High Line gardeners release green lacewing eggs, approximately 1.7 million of them over the course of the growing season, throughout the mile and a half of the High Line. The eggs come attached to small cards that can be hung near pest populations, ensuring that when the eggs hatch there is a ready source of prey. Once released, the larva go on a feeding frenzy that can last as long as 20 days.
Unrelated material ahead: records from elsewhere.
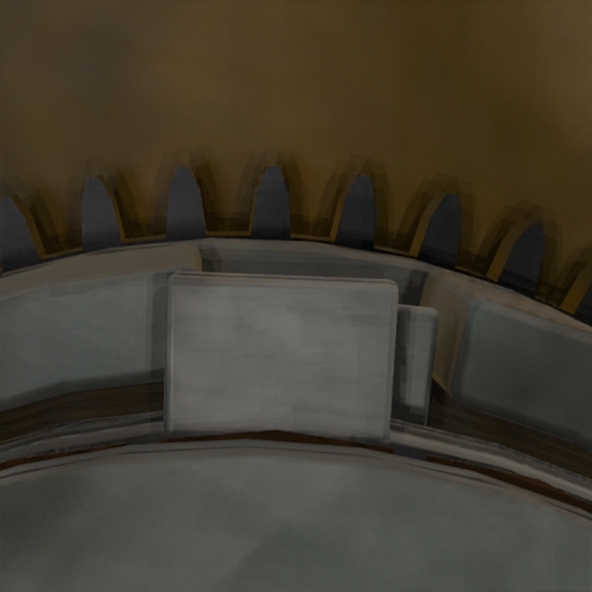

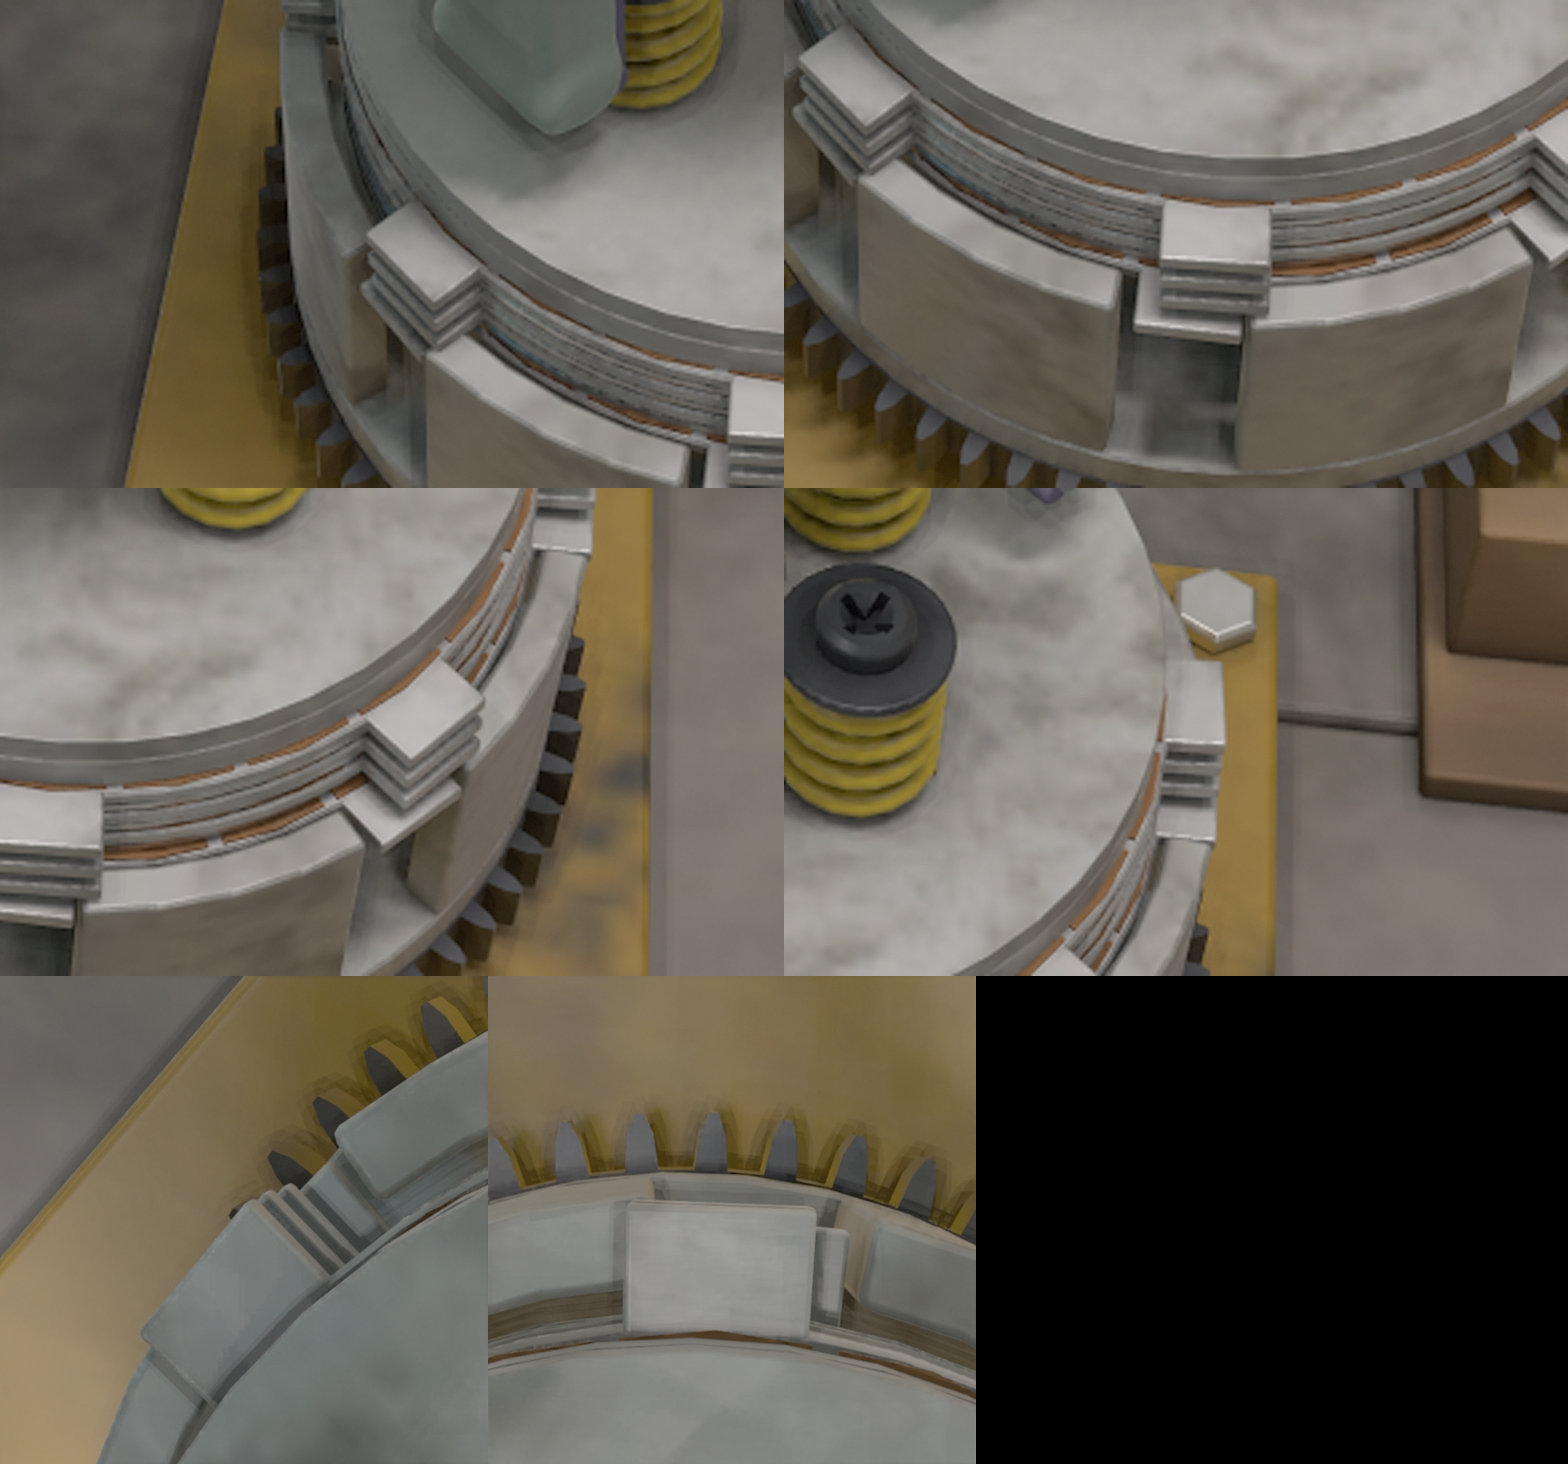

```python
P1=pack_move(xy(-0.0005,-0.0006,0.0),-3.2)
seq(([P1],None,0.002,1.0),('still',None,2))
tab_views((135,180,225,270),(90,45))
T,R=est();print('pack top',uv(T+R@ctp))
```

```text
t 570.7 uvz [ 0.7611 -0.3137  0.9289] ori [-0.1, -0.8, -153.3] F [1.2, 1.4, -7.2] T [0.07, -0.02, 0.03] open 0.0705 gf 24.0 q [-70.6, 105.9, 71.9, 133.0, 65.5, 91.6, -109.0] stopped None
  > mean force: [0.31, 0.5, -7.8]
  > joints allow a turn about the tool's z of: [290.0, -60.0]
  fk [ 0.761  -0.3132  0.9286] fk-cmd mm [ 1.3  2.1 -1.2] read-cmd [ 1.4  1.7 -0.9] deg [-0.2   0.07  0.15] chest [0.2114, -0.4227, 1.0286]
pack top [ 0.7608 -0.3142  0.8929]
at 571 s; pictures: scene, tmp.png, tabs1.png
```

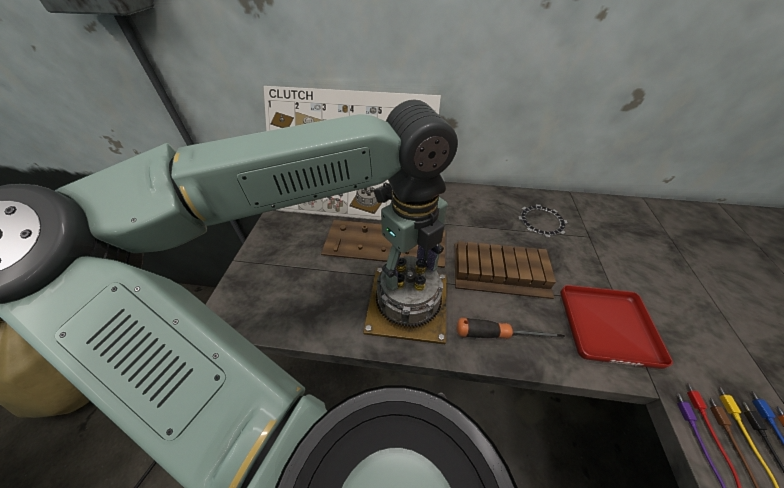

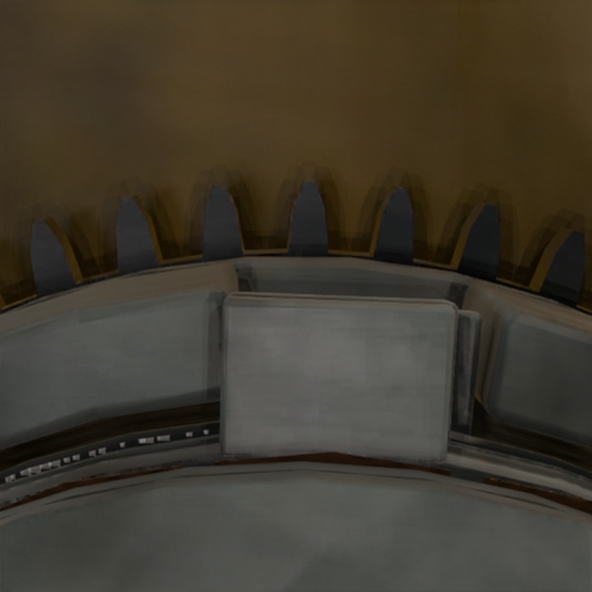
Once the larva have consumed enough energy and metamorphosed into adults, they finally mate. The mated females fly to the largest population of prey they can find, where they lay up to 200 eggs each, ensuring that the hatching larva have plenty to eat.

You can encourage lacewing and other beneficial insect populations in your own garden. Plant diverse species that will provide food and habitat for all kinds of insects, and avoid using chemicals to repel or kill pest insects. It may seem counter-intuitive, but by allowing some aphids to live on your plants, lacewings and other beneficial insects will be attracted to the prey in your garden, and are more likely to show up and stick around. Eventually, the predator-prey ratio will balance out, and your beneficial insects will be able to keep pest insect populations manageable.